Meatyard (1925–1972) used ordinary settings—here the rough wooden benches at a local athletic field—for pictures that could be free, lawless, creepy, and uncanny. He found suitable sites, such as derelict houses, by touring his area, and enlisted friends and family members as participants, most often his three children, Michael, Christopher, and Melissa. The figure in the shadows at the top is presumably his wife Madelyn, holding the mask in her lap so it looks like a head on the stumpy body formed by the canopy of her skirt. Meatyard was attracted to Surrealism and his photographs often transform the familiar into something psychologically loaded and unnerving.
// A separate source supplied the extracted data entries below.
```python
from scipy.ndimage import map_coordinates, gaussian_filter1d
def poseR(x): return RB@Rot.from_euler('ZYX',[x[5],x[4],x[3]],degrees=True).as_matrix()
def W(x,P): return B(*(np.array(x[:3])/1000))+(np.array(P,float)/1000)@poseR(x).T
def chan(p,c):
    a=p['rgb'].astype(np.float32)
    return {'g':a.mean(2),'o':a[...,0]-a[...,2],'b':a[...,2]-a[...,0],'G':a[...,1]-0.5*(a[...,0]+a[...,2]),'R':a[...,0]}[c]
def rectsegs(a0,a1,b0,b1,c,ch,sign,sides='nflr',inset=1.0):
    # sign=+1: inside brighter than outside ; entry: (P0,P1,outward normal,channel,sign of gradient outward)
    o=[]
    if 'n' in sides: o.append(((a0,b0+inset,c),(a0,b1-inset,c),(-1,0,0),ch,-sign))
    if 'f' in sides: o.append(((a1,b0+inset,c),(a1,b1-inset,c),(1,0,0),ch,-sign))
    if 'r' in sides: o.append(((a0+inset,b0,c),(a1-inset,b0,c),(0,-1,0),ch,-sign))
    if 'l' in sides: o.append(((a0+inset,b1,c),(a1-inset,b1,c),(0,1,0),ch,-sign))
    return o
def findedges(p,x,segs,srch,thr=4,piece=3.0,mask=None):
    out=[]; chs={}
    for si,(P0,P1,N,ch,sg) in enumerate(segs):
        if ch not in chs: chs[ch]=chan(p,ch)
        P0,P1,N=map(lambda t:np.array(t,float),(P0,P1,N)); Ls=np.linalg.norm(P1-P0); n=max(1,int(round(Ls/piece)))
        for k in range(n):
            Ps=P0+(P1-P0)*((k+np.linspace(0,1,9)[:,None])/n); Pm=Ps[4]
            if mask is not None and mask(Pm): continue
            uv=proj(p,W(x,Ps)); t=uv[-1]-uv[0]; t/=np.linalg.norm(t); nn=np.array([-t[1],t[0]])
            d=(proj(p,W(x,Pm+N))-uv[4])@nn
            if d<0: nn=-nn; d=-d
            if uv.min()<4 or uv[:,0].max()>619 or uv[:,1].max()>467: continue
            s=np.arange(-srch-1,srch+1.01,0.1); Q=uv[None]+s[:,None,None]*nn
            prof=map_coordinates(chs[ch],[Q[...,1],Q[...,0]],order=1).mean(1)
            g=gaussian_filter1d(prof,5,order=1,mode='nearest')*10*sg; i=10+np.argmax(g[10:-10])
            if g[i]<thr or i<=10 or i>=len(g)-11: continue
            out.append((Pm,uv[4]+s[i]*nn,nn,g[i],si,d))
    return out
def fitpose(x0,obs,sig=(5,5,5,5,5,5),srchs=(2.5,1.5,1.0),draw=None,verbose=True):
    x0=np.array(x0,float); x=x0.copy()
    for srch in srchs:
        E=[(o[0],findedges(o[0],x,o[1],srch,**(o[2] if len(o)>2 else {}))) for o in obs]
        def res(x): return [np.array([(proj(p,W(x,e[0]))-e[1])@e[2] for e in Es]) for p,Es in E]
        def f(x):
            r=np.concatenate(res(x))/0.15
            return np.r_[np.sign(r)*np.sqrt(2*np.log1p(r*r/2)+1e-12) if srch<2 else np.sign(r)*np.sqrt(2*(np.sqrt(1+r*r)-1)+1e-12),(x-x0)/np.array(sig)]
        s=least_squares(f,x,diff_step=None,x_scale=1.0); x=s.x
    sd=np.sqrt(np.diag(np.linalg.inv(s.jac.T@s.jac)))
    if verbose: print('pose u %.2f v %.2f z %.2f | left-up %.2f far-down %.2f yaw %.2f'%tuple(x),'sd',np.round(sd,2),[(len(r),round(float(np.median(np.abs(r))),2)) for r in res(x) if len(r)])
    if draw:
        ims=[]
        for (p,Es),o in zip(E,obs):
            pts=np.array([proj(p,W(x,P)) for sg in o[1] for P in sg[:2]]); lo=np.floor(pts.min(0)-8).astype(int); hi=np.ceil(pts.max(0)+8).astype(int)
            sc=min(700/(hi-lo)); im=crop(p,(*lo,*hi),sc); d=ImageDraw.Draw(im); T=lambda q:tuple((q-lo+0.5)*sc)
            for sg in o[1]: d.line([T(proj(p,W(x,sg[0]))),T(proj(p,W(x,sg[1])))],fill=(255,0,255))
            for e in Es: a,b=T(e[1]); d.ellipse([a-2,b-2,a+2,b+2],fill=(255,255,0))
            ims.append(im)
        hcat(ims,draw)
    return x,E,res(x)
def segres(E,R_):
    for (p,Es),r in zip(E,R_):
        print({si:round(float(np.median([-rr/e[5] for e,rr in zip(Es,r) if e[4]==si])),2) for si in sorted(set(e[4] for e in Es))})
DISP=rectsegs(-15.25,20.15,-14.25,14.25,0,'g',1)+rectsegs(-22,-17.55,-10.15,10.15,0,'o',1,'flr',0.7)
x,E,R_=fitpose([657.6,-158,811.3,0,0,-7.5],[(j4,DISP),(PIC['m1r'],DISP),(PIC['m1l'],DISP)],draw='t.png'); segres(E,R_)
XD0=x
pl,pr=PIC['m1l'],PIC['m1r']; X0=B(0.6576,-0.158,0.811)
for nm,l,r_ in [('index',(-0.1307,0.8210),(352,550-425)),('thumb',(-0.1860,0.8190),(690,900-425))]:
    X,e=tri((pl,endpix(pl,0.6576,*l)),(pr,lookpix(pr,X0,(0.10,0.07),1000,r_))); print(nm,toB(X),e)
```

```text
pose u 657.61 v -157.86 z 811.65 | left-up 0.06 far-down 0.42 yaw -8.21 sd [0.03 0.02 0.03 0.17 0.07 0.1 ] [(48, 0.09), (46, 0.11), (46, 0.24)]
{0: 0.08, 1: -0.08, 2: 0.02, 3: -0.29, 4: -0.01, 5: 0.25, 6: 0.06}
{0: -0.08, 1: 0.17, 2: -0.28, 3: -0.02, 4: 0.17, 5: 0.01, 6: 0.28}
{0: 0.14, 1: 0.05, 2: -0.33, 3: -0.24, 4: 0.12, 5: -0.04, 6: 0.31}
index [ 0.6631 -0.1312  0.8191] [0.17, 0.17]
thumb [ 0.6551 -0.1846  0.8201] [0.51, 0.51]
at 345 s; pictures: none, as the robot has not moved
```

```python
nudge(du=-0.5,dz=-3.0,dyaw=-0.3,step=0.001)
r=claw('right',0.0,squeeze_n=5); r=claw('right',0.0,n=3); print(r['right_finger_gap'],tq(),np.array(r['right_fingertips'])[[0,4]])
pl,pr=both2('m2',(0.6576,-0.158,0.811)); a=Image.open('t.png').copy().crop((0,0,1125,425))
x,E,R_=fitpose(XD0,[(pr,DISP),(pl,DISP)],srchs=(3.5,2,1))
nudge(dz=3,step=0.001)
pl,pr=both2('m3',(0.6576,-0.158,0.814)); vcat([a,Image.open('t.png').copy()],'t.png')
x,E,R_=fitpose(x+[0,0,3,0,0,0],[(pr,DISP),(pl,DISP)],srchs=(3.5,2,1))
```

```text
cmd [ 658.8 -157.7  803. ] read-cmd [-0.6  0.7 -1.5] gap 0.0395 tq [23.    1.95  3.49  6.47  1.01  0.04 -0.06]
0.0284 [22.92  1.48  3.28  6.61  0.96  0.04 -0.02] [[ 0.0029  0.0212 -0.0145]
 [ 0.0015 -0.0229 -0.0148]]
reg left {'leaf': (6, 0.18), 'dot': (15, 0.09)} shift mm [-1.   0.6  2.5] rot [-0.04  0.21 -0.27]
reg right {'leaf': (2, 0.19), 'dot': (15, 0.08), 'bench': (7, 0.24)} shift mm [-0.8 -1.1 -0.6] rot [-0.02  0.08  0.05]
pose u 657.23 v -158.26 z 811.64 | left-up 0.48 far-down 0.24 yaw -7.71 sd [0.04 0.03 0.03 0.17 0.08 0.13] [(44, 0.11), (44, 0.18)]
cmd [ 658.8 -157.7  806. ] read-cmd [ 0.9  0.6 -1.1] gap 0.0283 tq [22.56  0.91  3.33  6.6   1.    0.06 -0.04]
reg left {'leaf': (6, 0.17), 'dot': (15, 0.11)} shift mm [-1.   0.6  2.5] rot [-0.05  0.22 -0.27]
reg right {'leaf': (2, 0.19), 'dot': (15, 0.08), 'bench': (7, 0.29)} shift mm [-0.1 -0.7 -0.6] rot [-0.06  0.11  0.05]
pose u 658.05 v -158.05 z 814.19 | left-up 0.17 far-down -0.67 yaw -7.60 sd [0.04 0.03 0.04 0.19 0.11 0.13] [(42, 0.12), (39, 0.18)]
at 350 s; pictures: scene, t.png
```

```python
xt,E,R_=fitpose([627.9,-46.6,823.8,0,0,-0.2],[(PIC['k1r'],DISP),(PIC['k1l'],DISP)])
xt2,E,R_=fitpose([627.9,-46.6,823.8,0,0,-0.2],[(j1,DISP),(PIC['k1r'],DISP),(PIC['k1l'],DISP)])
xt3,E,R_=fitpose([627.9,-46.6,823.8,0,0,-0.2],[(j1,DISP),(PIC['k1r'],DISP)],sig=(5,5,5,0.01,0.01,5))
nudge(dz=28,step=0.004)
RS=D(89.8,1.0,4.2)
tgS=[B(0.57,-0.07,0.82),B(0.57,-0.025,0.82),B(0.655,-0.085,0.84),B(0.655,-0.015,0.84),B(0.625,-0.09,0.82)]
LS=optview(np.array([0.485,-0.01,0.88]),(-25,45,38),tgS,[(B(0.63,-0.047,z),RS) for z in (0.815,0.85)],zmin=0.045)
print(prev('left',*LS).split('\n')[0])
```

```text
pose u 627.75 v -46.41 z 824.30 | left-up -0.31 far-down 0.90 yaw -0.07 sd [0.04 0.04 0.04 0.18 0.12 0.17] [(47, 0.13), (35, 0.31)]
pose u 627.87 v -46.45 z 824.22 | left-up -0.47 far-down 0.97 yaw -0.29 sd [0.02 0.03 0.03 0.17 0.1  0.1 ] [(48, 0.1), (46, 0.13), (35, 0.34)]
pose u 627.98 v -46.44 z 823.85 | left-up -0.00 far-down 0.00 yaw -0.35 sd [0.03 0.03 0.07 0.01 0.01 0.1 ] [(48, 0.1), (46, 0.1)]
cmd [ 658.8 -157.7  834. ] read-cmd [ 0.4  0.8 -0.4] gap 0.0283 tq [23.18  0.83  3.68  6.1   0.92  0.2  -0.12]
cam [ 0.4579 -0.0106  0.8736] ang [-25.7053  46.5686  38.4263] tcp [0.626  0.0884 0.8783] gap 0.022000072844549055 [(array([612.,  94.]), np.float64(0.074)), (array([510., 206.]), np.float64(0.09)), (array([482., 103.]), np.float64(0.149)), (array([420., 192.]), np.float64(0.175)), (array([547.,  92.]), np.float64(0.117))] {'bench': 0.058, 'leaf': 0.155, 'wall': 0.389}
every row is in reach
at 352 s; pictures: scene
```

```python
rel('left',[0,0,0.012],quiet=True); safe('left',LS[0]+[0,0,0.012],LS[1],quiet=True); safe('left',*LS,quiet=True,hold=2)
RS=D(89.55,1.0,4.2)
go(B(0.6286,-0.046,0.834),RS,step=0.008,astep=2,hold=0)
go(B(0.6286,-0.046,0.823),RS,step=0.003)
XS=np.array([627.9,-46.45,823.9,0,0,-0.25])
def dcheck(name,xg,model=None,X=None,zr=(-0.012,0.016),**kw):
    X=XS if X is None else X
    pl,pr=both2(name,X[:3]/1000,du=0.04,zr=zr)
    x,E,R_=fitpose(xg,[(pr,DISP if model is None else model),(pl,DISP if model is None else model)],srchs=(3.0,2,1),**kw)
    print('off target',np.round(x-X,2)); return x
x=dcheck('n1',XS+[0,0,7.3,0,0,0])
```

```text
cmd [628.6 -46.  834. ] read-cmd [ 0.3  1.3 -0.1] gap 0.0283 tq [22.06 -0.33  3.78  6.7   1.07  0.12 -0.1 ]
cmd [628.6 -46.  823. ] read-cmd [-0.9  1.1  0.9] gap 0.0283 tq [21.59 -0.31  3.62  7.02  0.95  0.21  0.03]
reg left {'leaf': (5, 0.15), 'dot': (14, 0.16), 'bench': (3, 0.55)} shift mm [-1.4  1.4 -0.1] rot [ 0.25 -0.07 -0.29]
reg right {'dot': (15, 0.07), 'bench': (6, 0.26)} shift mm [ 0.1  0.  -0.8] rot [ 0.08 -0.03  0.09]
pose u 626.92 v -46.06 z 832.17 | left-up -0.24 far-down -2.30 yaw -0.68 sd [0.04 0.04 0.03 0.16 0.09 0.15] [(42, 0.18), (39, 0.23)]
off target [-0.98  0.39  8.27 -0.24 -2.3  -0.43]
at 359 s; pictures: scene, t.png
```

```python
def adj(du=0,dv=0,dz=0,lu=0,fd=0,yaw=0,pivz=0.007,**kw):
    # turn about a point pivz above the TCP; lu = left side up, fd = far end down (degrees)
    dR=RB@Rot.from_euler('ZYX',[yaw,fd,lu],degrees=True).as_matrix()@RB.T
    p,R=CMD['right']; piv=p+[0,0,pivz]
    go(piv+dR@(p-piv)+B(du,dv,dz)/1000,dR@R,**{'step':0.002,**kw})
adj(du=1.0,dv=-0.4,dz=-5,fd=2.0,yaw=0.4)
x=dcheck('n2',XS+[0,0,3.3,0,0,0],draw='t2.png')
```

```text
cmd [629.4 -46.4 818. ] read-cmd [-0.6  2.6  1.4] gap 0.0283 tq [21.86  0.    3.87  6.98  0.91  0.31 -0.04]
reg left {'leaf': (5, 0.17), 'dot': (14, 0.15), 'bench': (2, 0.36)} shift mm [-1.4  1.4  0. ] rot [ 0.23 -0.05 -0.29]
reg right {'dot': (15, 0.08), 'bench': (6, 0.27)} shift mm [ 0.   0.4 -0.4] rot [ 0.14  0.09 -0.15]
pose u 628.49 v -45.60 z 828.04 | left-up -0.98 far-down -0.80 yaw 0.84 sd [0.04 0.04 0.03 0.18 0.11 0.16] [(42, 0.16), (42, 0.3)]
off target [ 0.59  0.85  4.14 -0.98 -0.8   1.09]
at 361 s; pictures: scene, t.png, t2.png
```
Every posed photograph of a person is a performance for the camera, which the subject carries off more or less well. In a successful performance, the face seems to represent the person’s inner essence, though this may be no more than a fiction, an illusion that the photogenic subject knows from experience how to construct. In Meatyard’s picture, an ambiguous jest, if it’s a jest at all, grotesque Halloween masks bought from Woolworths replace the ordinary “mask” of each person’s face. (The mask worn by Melissa reappeared in a famous series titled
The Family Album of Lucybelle Crater, where Madelyn Meatyard sports it in every deadpan picture.) Without the family’s faces and expressions to guide us, their body language becomes harder to read, and we start to take cues from the outlandish masks. Is this child bored or dejected? Does that one look skeptical? Do they collectively seem sullen, listless or defiant?
Posed on the rudimentary benches, the family forms an audience—it might even be a jury—for the photographer, whose subjectivity, as the scene’s orchestrator, is perhaps the picture’s ultimate concern. The crudely painted numbers, which suggest a process of classification or grading, stutter uneasily between the sitters. These mask-wearers are manifestly unknowable—just as we are all finally unknowable to each other—and the picture is a hauntingly strange performance of the condition of otherness, inescapable even within the close bonds of a family.